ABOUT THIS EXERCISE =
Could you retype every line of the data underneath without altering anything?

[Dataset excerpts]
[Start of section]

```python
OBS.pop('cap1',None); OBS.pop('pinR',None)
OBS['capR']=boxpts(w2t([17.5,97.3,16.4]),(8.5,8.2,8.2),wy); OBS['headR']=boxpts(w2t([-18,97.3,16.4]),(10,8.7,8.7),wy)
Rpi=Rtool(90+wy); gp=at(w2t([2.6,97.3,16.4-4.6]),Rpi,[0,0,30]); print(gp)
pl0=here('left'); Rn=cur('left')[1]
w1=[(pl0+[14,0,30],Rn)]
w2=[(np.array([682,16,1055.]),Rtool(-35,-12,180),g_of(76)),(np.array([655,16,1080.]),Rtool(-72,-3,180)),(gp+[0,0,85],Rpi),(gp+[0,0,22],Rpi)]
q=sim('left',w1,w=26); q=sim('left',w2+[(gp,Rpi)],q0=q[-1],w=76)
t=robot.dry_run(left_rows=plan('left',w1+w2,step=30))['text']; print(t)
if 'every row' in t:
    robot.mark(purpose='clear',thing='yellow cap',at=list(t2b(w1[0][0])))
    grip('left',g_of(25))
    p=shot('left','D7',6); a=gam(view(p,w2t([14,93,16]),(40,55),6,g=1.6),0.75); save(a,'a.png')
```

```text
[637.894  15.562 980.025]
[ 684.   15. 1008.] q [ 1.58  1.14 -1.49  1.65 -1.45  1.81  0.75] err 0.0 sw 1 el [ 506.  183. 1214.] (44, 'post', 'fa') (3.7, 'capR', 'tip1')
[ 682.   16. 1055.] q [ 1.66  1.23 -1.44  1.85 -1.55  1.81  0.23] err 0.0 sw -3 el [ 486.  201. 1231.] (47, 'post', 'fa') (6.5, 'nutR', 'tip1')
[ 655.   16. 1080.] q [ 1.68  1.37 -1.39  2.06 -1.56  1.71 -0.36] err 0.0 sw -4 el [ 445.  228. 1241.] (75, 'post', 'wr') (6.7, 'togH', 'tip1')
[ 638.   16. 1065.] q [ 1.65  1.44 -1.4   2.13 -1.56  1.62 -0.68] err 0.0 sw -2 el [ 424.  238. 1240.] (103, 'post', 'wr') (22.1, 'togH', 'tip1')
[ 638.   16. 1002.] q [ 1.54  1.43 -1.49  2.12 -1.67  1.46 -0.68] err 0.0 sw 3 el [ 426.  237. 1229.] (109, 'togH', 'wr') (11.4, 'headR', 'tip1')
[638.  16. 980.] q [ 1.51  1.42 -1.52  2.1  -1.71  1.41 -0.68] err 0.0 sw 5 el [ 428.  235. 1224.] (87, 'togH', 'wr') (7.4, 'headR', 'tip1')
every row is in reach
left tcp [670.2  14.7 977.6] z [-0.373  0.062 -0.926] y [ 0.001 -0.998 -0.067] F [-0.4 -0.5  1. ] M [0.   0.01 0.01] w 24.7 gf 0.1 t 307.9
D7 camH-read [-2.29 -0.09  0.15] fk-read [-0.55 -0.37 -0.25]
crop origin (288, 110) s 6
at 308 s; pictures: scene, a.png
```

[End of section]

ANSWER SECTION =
```python
OBS.pop('cap1',None); OBS.pop('pinR',None)
OBS['capR']=boxpts(w2t([17.5,97.3,16.4]),(8.5,8.2,8.2),wy); OBS['headR']=boxpts(w2t([-18,97.3,16.4]),(10,8.7,8.7),wy)
Rpi=Rtool(90+wy); gp=at(w2t([2.6,97.3,16.4-4.6]),Rpi,[0,0,30]); print(gp)
pl0=here('left'); Rn=cur('left')[1]
w1=[(pl0+[14,0,30],Rn)]
w2=[(np.array([682,16,1055.]),Rtool(-35,-12,180),g_of(76)),(np.array([655,16,1080.]),Rtool(-72,-3,180)),(gp+[0,0,85],Rpi),(gp+[0,0,22],Rpi)]
q=sim('left',w1,w=26); q=sim('left',w2+[(gp,Rpi)],q0=q[-1],w=76)
t=robot.dry_run(left_rows=plan('left',w1+w2,step=30))['text']; print(t)
if 'every row' in t:
    robot.mark(purpose='clear',thing='yellow cap',at=list(t2b(w1[0][0])))
    grip('left',g_of(25))
    p=shot('left','D7',6); a=gam(view(p,w2t([14,93,16]),(40,55),6,g=1.6),0.75); save(a,'a.png')
```

```text
[637.894  15.562 980.025]
[ 684.   15. 1008.] q [ 1.58  1.14 -1.49  1.65 -1.45  1.81  0.75] err 0.0 sw 1 el [ 506.  183. 1214.] (44, 'post', 'fa') (3.7, 'capR', 'tip1')
[ 682.   16. 1055.] q [ 1.66  1.23 -1.44  1.85 -1.55  1.81  0.23] err 0.0 sw -3 el [ 486.  201. 1231.] (47, 'post', 'fa') (6.5, 'nutR', 'tip1')
[ 655.   16. 1080.] q [ 1.68  1.37 -1.39  2.06 -1.56  1.71 -0.36] err 0.0 sw -4 el [ 445.  228. 1241.] (75, 'post', 'wr') (6.7, 'togH', 'tip1')
[ 638.   16. 1065.] q [ 1.65  1.44 -1.4   2.13 -1.56  1.62 -0.68] err 0.0 sw -2 el [ 424.  238. 1240.] (103, 'post', 'wr') (22.1, 'togH', 'tip1')
[ 638.   16. 1002.] q [ 1.54  1.43 -1.49  2.12 -1.67  1.46 -0.68] err 0.0 sw 3 el [ 426.  237. 1229.] (109, 'togH', 'wr') (11.4, 'headR', 'tip1')
[638.  16. 980.] q [ 1.51  1.42 -1.52  2.1  -1.71  1.41 -0.68] err 0.0 sw 5 el [ 428.  235. 1224.] (87, 'togH', 'wr') (7.4, 'headR', 'tip1')
every row is in reach
left tcp [670.2  14.7 977.6] z [-0.373  0.062 -0.926] y [ 0.001 -0.998 -0.067] F [-0.4 -0.5  1. ] M [0.   0.01 0.01] w 24.7 gf 0.1 t 307.9
D7 camH-read [-2.29 -0.09  0.15] fk-read [-0.55 -0.37 -0.25]
crop origin (288, 110) s 6
at 308 s; pictures: scene, a.png
```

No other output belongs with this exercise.